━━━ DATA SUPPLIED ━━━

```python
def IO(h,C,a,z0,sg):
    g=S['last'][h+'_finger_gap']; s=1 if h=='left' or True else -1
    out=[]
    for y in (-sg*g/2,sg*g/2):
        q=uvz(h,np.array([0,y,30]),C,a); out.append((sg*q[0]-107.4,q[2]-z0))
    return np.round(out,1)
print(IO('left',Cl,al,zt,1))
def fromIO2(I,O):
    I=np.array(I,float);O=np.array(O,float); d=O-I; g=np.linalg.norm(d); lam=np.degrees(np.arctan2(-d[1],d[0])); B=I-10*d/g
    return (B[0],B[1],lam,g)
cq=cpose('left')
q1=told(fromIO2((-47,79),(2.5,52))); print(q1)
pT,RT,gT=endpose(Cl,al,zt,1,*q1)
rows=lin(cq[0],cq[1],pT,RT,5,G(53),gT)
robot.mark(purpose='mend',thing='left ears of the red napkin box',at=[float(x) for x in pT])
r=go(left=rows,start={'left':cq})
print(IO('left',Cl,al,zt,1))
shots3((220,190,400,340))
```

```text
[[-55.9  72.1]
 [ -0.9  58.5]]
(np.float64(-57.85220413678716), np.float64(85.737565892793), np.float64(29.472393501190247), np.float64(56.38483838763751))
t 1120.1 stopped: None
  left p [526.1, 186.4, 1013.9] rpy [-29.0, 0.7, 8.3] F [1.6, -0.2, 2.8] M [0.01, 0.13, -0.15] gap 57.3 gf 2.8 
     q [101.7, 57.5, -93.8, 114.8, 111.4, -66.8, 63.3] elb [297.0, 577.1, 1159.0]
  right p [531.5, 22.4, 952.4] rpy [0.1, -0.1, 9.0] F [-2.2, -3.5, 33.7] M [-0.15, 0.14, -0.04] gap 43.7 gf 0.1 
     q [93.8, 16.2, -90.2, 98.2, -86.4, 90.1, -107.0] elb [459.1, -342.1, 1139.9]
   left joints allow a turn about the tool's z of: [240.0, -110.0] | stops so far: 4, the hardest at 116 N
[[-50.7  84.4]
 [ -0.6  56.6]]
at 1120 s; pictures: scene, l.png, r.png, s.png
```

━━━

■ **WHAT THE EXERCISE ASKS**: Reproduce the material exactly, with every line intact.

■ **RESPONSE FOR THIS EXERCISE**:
```python
def IO(h,C,a,z0,sg):
    g=S['last'][h+'_finger_gap']; s=1 if h=='left' or True else -1
    out=[]
    for y in (-sg*g/2,sg*g/2):
        q=uvz(h,np.array([0,y,30]),C,a); out.append((sg*q[0]-107.4,q[2]-z0))
    return np.round(out,1)
print(IO('left',Cl,al,zt,1))
def fromIO2(I,O):
    I=np.array(I,float);O=np.array(O,float); d=O-I; g=np.linalg.norm(d); lam=np.degrees(np.arctan2(-d[1],d[0])); B=I-10*d/g
    return (B[0],B[1],lam,g)
cq=cpose('left')
q1=told(fromIO2((-47,79),(2.5,52))); print(q1)
pT,RT,gT=endpose(Cl,al,zt,1,*q1)
rows=lin(cq[0],cq[1],pT,RT,5,G(53),gT)
robot.mark(purpose='mend',thing='left ears of the red napkin box',at=[float(x) for x in pT])
r=go(left=rows,start={'left':cq})
print(IO('left',Cl,al,zt,1))
shots3((220,190,400,340))
```

```text
[[-55.9  72.1]
 [ -0.9  58.5]]
(np.float64(-57.85220413678716), np.float64(85.737565892793), np.float64(29.472393501190247), np.float64(56.38483838763751))
t 1120.1 stopped: None
  left p [526.1, 186.4, 1013.9] rpy [-29.0, 0.7, 8.3] F [1.6, -0.2, 2.8] M [0.01, 0.13, -0.15] gap 57.3 gf 2.8 
     q [101.7, 57.5, -93.8, 114.8, 111.4, -66.8, 63.3] elb [297.0, 577.1, 1159.0]
  right p [531.5, 22.4, 952.4] rpy [0.1, -0.1, 9.0] F [-2.2, -3.5, 33.7] M [-0.15, 0.14, -0.04] gap 43.7 gf 0.1 
     q [93.8, 16.2, -90.2, 98.2, -86.4, 90.1, -107.0] elb [459.1, -342.1, 1139.9]
   left joints allow a turn about the tool's z of: [240.0, -110.0] | stops so far: 4, the hardest at 116 N
[[-50.7  84.4]
 [ -0.6  56.6]]
at 1120 s; pictures: scene, l.png, r.png, s.png
```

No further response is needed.